La question n’est donc pas seulement : pouvons-nous livrer plus tôt ?

Elle est aussi : combien cette accélération va-t-elle coûter ?

Ce que mesure la contrainte sur le calendrier

Le paramètre SCED — Required Development Schedule — mesure la contrainte imposée au calendrier du projet.

Le principe consiste à comparer le délai demandé au calendrier nominal, c’est-à-dire au délai normalement nécessaire compte tenu des caractéristiques du projet.

Un projet dont le calendrier nominal serait de 20 mois et qui doit être réalisé en 15 mois se situe ainsi à 75 % de son calendrier nominal.

Ce facteur est issu du modèle international COCOMO II, utilisé depuis de nombreuses années pour l’estimation des projets logiciels.

Sa particularité est importante : contrairement à beaucoup d’autres paramètres, il agit simultanément sur la question du délai imposé et sur l’effort nécessaire pour respecter ce délai.

Les différents niveaux

COCOMO II définit cinq situations principales :

Niveau Calendrier demandé
Très faible 75 % du calendrier nominal
Faible 85 %
Nominal 100 %
Élevé 130 %
Très élevé 160 %

Il faut ici éviter une confusion liée au vocabulaire COCOMO II : un niveau « très faible » ne signifie pas que la contrainte est faible. Il correspond au contraire à un calendrier très fortement comprimé, ramené à 75 % du calendrier nominal.

Les coefficients associés

Les coefficients d’effort COCOMO II.2000 sont :

Calendrier Coefficient d’effort
75 % 1,43
85 % 1,14
100 % 1,00
130 % 1,00
160 % 1,00

Deux enseignements apparaissent immédiatement.

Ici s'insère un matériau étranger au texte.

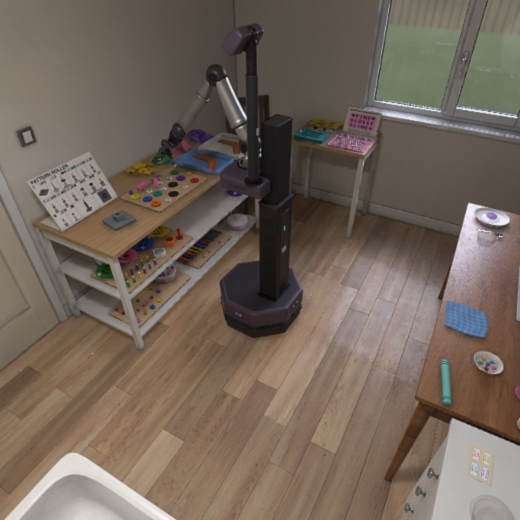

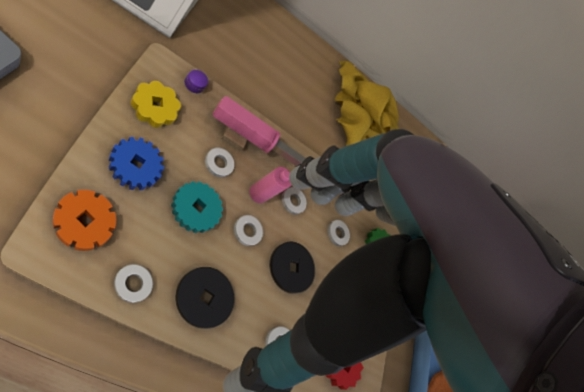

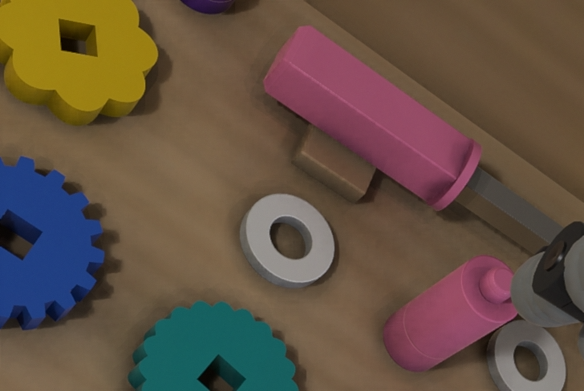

Le premier est que comprimer fortement le calendrier augmente l’effort.

Le second est qu’allonger le calendrier au-delà du calendrier nominal ne génère pas automatiquement d’économie d’effort dans le modèle. Une équipe plus petite peut réduire certains coûts de coordination, mais le projet et ses fonctions de gestion doivent alors être maintenus plus longtemps.

Exemple sur un projet de 1 000 jours-homme

Prenons un projet nécessitant 1 000 jours-homme avec un calendrier nominal.

Toutes les autres hypothèses restent identiques.

Calendrier demandé Effort estimé Écart
75 % du nominal 1 430 j.h +430 j.h / +43 %
85 % 1 140 j.h +140 j.h / +14 %
100 % 1 000 j.h Référence
130 % 1 000 j.h 0 %
160 % 1 000 j.h 0 %

Le résultat peut sembler paradoxal : réduire de 25 % le délai ne réduit pas de 25 % le coût. Cela peut au contraire augmenter l’effort de 43 %.

Il faut cependant interpréter correctement ces chiffres. Ils représentent l’effet statistique modélisé par COCOMO II, toutes les autres caractéristiques du projet étant supposées identiques. Ils ne constituent pas une règle universelle applicable mécaniquement à chaque projet.

Cas concret : un portail client à lancer impérativement

Imaginons la refonte d’un portail client dont le calendrier réaliste est estimé à 16 mois.

La direction souhaite finalement le mettre en production en 12 mois pour respecter une échéance commerciale.

Le calendrier demandé représente :

12 / 16 = 75 % du calendrier nominal.

La première tentation pourrait être de conserver le budget initial et simplement d’augmenter les effectifs pour raccourcir la durée.

COCOMO II invite à raisonner différemment.

Si l’effort nominal est de 1 000 jours-homme, le passage à 75 % du calendrier nominal conduit à un ordre de grandeur de 1 430 jours-homme.

La décision de gagner quatre mois doit donc être considérée comme un arbitrage économique : l’entreprise accepte potentiellement plusieurs centaines de jours-homme supplémentaires pour disposer plus tôt de son système.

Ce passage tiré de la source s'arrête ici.